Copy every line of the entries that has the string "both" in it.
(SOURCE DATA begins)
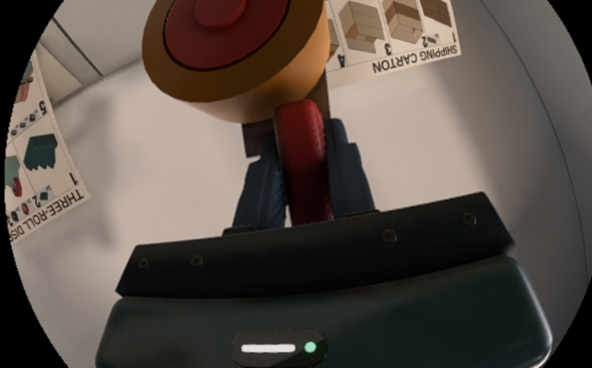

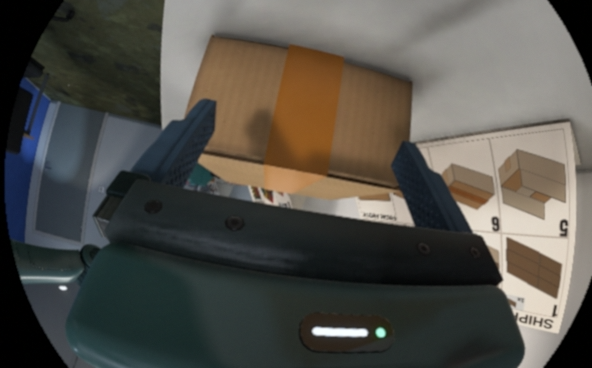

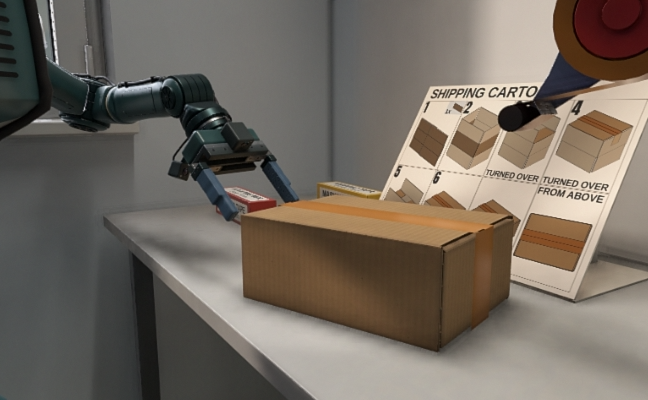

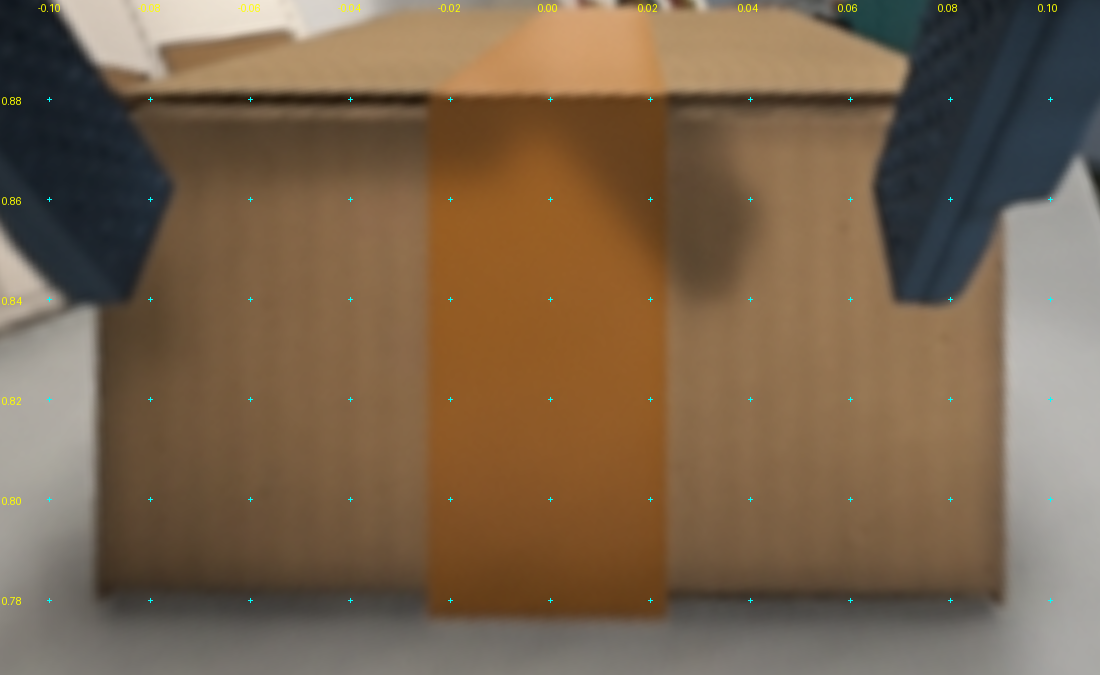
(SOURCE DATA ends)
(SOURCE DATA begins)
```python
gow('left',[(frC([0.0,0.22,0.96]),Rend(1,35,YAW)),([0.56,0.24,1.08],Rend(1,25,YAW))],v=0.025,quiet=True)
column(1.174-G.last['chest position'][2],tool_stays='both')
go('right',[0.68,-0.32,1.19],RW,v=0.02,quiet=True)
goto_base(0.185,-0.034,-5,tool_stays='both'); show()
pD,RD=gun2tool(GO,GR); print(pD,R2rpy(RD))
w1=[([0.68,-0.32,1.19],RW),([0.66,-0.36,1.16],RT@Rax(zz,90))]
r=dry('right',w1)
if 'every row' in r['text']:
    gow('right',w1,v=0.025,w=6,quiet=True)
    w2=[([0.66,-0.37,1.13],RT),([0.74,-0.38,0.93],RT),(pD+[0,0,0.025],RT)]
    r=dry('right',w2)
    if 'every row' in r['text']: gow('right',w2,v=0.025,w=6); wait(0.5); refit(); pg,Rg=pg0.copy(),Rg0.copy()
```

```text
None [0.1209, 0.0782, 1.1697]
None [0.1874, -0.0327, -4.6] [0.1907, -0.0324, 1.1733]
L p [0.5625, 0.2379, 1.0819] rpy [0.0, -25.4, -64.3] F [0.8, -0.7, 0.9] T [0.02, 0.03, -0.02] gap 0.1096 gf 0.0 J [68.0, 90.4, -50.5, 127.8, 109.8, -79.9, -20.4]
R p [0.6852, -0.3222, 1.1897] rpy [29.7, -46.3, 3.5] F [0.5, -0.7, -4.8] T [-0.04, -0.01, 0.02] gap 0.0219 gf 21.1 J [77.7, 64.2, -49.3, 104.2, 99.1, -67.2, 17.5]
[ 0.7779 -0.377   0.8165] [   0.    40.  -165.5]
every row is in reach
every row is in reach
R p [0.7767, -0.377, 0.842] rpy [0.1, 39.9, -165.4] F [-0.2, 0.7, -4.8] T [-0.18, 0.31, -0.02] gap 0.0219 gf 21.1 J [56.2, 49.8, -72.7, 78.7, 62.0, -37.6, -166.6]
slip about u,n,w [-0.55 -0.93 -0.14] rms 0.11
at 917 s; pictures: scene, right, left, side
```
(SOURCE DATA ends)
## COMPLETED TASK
column(1.174-G.last['chest position'][2],tool_stays='both')
goto_base(0.185,-0.034,-5,tool_stays='both'); show()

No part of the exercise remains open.